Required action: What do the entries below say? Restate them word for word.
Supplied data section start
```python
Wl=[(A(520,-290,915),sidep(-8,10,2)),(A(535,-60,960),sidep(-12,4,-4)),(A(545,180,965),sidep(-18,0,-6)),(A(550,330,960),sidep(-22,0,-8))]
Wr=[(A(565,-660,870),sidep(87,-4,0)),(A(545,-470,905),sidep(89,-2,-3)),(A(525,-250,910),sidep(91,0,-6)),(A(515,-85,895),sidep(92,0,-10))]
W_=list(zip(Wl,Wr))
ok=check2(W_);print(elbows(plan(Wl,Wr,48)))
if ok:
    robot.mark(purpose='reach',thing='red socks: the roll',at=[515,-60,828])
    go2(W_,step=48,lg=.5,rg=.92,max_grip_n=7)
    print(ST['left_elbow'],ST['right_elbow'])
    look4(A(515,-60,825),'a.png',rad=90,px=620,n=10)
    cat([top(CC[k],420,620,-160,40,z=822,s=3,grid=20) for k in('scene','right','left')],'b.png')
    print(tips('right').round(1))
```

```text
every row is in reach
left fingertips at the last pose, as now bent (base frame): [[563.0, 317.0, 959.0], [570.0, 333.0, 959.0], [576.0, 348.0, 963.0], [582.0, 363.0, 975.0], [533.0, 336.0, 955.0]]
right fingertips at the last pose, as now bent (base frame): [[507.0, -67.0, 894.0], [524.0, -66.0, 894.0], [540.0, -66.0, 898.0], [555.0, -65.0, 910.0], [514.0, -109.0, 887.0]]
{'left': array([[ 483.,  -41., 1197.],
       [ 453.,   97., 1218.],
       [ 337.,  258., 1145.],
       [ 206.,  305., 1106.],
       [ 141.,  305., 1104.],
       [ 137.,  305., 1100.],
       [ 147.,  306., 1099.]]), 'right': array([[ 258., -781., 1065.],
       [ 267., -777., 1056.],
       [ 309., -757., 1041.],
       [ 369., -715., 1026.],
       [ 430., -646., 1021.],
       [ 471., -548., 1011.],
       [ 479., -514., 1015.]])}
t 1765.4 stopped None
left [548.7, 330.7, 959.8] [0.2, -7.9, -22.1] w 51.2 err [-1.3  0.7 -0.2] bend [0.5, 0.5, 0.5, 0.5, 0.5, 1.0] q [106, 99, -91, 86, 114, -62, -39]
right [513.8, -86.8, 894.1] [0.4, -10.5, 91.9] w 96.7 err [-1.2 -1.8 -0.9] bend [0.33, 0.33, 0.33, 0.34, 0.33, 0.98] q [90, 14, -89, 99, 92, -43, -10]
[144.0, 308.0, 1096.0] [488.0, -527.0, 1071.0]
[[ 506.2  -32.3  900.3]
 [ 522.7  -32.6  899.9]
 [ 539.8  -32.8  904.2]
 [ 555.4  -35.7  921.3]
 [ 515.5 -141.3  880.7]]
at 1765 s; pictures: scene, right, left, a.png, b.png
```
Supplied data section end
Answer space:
```python
Wl=[(A(520,-290,915),sidep(-8,10,2)),(A(535,-60,960),sidep(-12,4,-4)),(A(545,180,965),sidep(-18,0,-6)),(A(550,330,960),sidep(-22,0,-8))]
Wr=[(A(565,-660,870),sidep(87,-4,0)),(A(545,-470,905),sidep(89,-2,-3)),(A(525,-250,910),sidep(91,0,-6)),(A(515,-85,895),sidep(92,0,-10))]
W_=list(zip(Wl,Wr))
ok=check2(W_);print(elbows(plan(Wl,Wr,48)))
if ok:
    robot.mark(purpose='reach',thing='red socks: the roll',at=[515,-60,828])
    go2(W_,step=48,lg=.5,rg=.92,max_grip_n=7)
    print(ST['left_elbow'],ST['right_elbow'])
    look4(A(515,-60,825),'a.png',rad=90,px=620,n=10)
    cat([top(CC[k],420,620,-160,40,z=822,s=3,grid=20) for k in('scene','right','left')],'b.png')
    print(tips('right').round(1))
```

```text
every row is in reach
left fingertips at the last pose, as now bent (base frame): [[563.0, 317.0, 959.0], [570.0, 333.0, 959.0], [576.0, 348.0, 963.0], [582.0, 363.0, 975.0], [533.0, 336.0, 955.0]]
right fingertips at the last pose, as now bent (base frame): [[507.0, -67.0, 894.0], [524.0, -66.0, 894.0], [540.0, -66.0, 898.0], [555.0, -65.0, 910.0], [514.0, -109.0, 887.0]]
{'left': array([[ 483.,  -41., 1197.],
       [ 453.,   97., 1218.],
       [ 337.,  258., 1145.],
       [ 206.,  305., 1106.],
       [ 141.,  305., 1104.],
       [ 137.,  305., 1100.],
       [ 147.,  306., 1099.]]), 'right': array([[ 258., -781., 1065.],
       [ 267., -777., 1056.],
       [ 309., -757., 1041.],
       [ 369., -715., 1026.],
       [ 430., -646., 1021.],
       [ 471., -548., 1011.],
       [ 479., -514., 1015.]])}
t 1765.4 stopped None
left [548.7, 330.7, 959.8] [0.2, -7.9, -22.1] w 51.2 err [-1.3  0.7 -0.2] bend [0.5, 0.5, 0.5, 0.5, 0.5, 1.0] q [106, 99, -91, 86, 114, -62, -39]
right [513.8, -86.8, 894.1] [0.4, -10.5, 91.9] w 96.7 err [-1.2 -1.8 -0.9] bend [0.33, 0.33, 0.33, 0.34, 0.33, 0.98] q [90, 14, -89, 99, 92, -43, -10]
[144.0, 308.0, 1096.0] [488.0, -527.0, 1071.0]
[[ 506.2  -32.3  900.3]
 [ 522.7  -32.6  899.9]
 [ 539.8  -32.8  904.2]
 [ 555.4  -35.7  921.3]
 [ 515.5 -141.3  880.7]]
at 1765 s; pictures: scene, right, left, a.png, b.png
```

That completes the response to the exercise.